Turner Prize winner Mark Wallinger is among five artists shortlisted for the 50 metre (164ft) Ebbsfleet Landmark. Turner Prize winner Mark Wallinger is among internationally-acclaimed artists shortlisted for the Ebbsfleet Landmark.
Wallinger won the 2007 prize for State Britain, in which he recreated in a gallery Brian Haw's anti-Iraq war protest mounted outside parliament. He is proposing a white horse, 33 times life-size, which would look out over the Ebbsfleet Valley.
The new work is due to be completed, on a site next to the A2, by 2010. The winning design will be announced this autumn and is expected to be completed in 2010.
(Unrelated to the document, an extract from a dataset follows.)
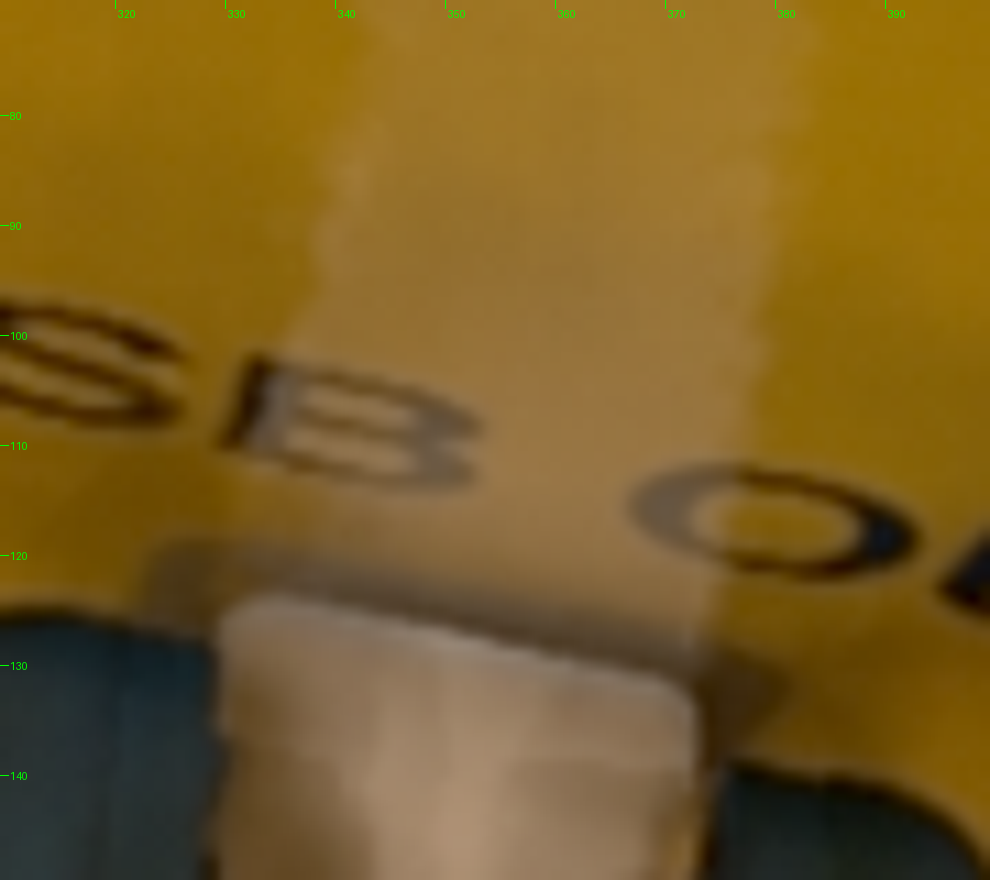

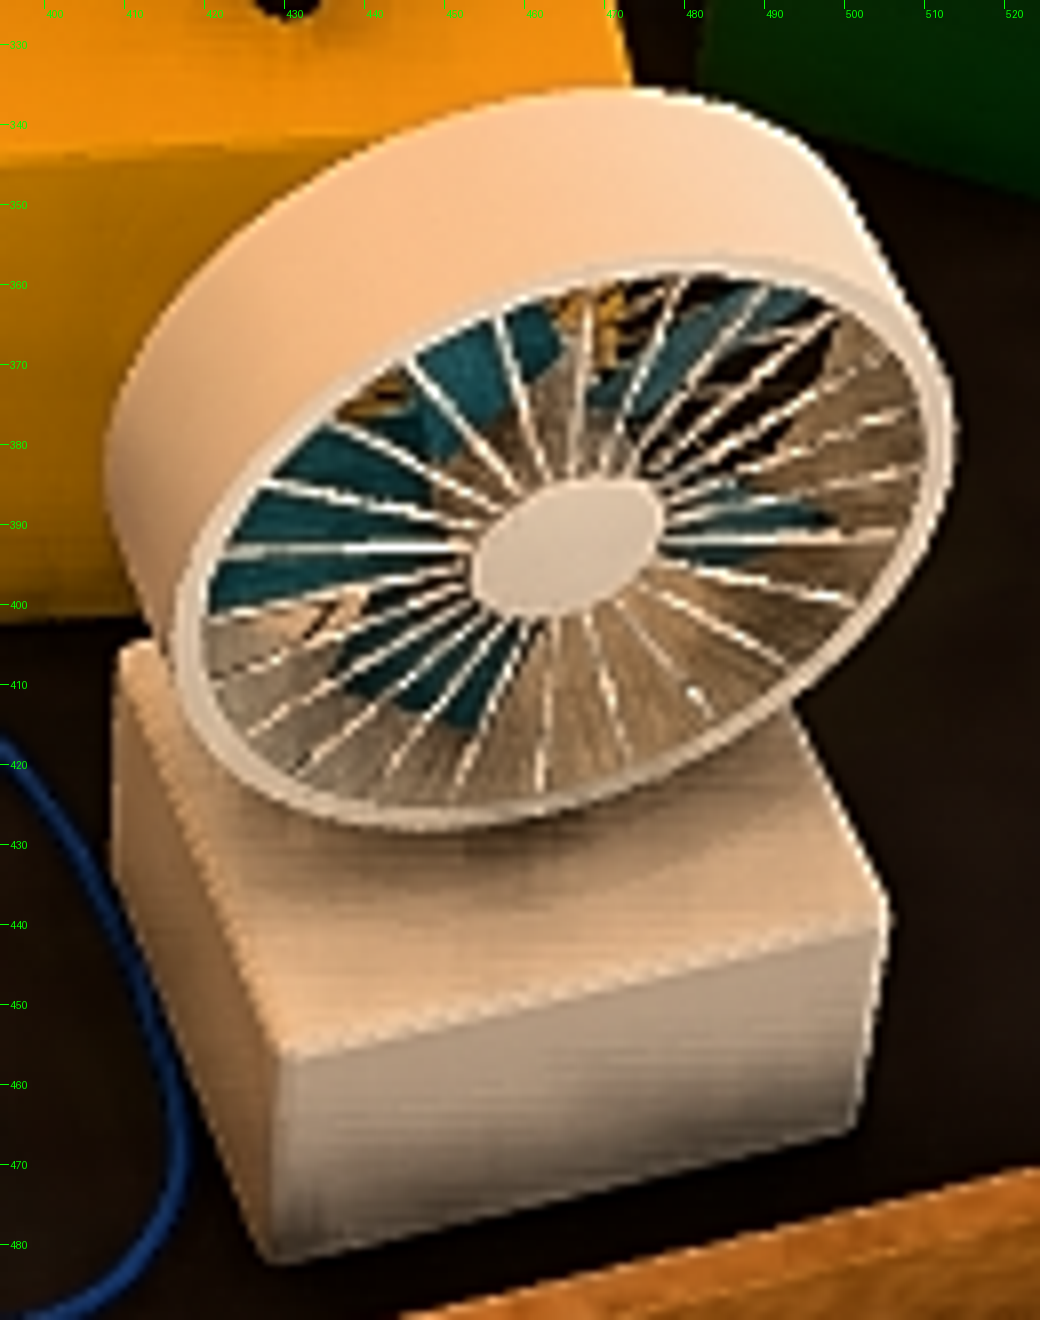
The other names shortlisted for the commission are French artist Daniel Buren, Turner Prize winners Richard Deacon and Rachel Whiteread, whose work has included a concrete cast of the inside of an entire Victorian terraced house, and sculptor Christopher Le Brun.
The new sculpture, the height of Nelson's Column, is intended to represent the regeneration of north west Kent, and the growth of London eastwards.
The work will mark the new Ebbsfleet International station and the planned transformation of Ebbsfleet Valley.
Lord Lieutenant of Kent, Allan Willett, who is chairing the committee that will select the final design, has said it will be an iconic landmark.
Antony Gormley's steel Angel of the North was unveiled on a hill overlooking the A1 at Gateshead in 1998 and has been named a British icon.